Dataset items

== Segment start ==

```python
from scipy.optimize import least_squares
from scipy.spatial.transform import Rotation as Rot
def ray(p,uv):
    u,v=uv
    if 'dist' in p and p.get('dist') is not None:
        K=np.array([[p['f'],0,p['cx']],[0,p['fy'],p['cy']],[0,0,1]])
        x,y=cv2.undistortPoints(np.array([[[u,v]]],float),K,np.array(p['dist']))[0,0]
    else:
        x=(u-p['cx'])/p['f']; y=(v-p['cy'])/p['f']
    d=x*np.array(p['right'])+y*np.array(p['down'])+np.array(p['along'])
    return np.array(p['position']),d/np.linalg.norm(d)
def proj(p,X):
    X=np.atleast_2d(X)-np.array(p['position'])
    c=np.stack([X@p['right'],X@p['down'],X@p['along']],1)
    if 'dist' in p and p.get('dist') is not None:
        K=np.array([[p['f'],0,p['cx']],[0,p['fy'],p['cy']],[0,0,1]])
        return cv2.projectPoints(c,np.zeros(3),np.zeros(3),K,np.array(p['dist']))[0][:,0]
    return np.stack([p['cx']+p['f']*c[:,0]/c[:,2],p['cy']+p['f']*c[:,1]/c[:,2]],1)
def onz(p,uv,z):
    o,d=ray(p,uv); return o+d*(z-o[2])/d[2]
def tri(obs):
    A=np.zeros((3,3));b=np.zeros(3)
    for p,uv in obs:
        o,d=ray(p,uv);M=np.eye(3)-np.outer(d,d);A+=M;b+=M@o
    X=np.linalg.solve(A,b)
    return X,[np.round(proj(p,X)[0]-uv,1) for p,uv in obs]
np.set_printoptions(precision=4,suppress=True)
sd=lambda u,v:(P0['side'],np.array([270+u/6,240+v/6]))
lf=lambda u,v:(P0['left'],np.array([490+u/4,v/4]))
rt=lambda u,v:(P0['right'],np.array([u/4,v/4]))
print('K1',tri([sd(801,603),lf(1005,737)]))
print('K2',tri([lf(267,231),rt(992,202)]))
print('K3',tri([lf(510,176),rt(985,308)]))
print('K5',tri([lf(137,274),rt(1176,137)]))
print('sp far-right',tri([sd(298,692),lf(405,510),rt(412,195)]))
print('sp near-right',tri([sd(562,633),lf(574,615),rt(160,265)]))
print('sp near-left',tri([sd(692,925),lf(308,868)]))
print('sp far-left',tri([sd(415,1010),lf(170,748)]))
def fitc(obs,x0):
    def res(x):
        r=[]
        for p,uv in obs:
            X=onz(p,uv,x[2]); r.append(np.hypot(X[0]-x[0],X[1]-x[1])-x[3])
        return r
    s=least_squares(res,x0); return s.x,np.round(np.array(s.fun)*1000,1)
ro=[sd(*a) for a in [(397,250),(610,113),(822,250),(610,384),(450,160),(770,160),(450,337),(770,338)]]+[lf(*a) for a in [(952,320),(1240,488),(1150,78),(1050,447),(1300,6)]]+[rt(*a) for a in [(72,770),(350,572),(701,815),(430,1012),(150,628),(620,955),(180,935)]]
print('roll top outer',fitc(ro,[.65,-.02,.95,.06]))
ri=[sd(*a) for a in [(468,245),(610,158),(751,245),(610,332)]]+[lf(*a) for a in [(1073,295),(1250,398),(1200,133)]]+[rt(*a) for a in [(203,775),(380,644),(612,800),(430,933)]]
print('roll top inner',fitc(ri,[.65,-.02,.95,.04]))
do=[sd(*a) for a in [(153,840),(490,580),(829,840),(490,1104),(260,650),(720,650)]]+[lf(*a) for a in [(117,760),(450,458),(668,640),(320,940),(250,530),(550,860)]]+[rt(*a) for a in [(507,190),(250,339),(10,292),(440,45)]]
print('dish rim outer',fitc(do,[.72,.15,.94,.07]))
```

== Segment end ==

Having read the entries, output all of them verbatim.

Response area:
```python
from scipy.optimize import least_squares
from scipy.spatial.transform import Rotation as Rot
def ray(p,uv):
    u,v=uv
    if 'dist' in p and p.get('dist') is not None:
        K=np.array([[p['f'],0,p['cx']],[0,p['fy'],p['cy']],[0,0,1]])
        x,y=cv2.undistortPoints(np.array([[[u,v]]],float),K,np.array(p['dist']))[0,0]
    else:
        x=(u-p['cx'])/p['f']; y=(v-p['cy'])/p['f']
    d=x*np.array(p['right'])+y*np.array(p['down'])+np.array(p['along'])
    return np.array(p['position']),d/np.linalg.norm(d)
def proj(p,X):
    X=np.atleast_2d(X)-np.array(p['position'])
    c=np.stack([X@p['right'],X@p['down'],X@p['along']],1)
    if 'dist' in p and p.get('dist') is not None:
        K=np.array([[p['f'],0,p['cx']],[0,p['fy'],p['cy']],[0,0,1]])
        return cv2.projectPoints(c,np.zeros(3),np.zeros(3),K,np.array(p['dist']))[0][:,0]
    return np.stack([p['cx']+p['f']*c[:,0]/c[:,2],p['cy']+p['f']*c[:,1]/c[:,2]],1)
def onz(p,uv,z):
    o,d=ray(p,uv); return o+d*(z-o[2])/d[2]
def tri(obs):
    A=np.zeros((3,3));b=np.zeros(3)
    for p,uv in obs:
        o,d=ray(p,uv);M=np.eye(3)-np.outer(d,d);A+=M;b+=M@o
    X=np.linalg.solve(A,b)
    return X,[np.round(proj(p,X)[0]-uv,1) for p,uv in obs]
np.set_printoptions(precision=4,suppress=True)
sd=lambda u,v:(P0['side'],np.array([270+u/6,240+v/6]))
lf=lambda u,v:(P0['left'],np.array([490+u/4,v/4]))
rt=lambda u,v:(P0['right'],np.array([u/4,v/4]))
print('K1',tri([sd(801,603),lf(1005,737)]))
print('K2',tri([lf(267,231),rt(992,202)]))
print('K3',tri([lf(510,176),rt(985,308)]))
print('K5',tri([lf(137,274),rt(1176,137)]))
print('sp far-right',tri([sd(298,692),lf(405,510),rt(412,195)]))
print('sp near-right',tri([sd(562,633),lf(574,615),rt(160,265)]))
print('sp near-left',tri([sd(692,925),lf(308,868)]))
print('sp far-left',tri([sd(415,1010),lf(170,748)]))
def fitc(obs,x0):
    def res(x):
        r=[]
        for p,uv in obs:
            X=onz(p,uv,x[2]); r.append(np.hypot(X[0]-x[0],X[1]-x[1])-x[3])
        return r
    s=least_squares(res,x0); return s.x,np.round(np.array(s.fun)*1000,1)
ro=[sd(*a) for a in [(397,250),(610,113),(822,250),(610,384),(450,160),(770,160),(450,337),(770,338)]]+[lf(*a) for a in [(952,320),(1240,488),(1150,78),(1050,447),(1300,6)]]+[rt(*a) for a in [(72,770),(350,572),(701,815),(430,1012),(150,628),(620,955),(180,935)]]
print('roll top outer',fitc(ro,[.65,-.02,.95,.06]))
ri=[sd(*a) for a in [(468,245),(610,158),(751,245),(610,332)]]+[lf(*a) for a in [(1073,295),(1250,398),(1200,133)]]+[rt(*a) for a in [(203,775),(380,644),(612,800),(430,933)]]
print('roll top inner',fitc(ri,[.65,-.02,.95,.04]))
do=[sd(*a) for a in [(153,840),(490,580),(829,840),(490,1104),(260,650),(720,650)]]+[lf(*a) for a in [(117,760),(450,458),(668,640),(320,940),(250,530),(550,860)]]+[rt(*a) for a in [(507,190),(250,339),(10,292),(440,45)]]
print('dish rim outer',fitc(do,[.72,.15,.94,.07]))
```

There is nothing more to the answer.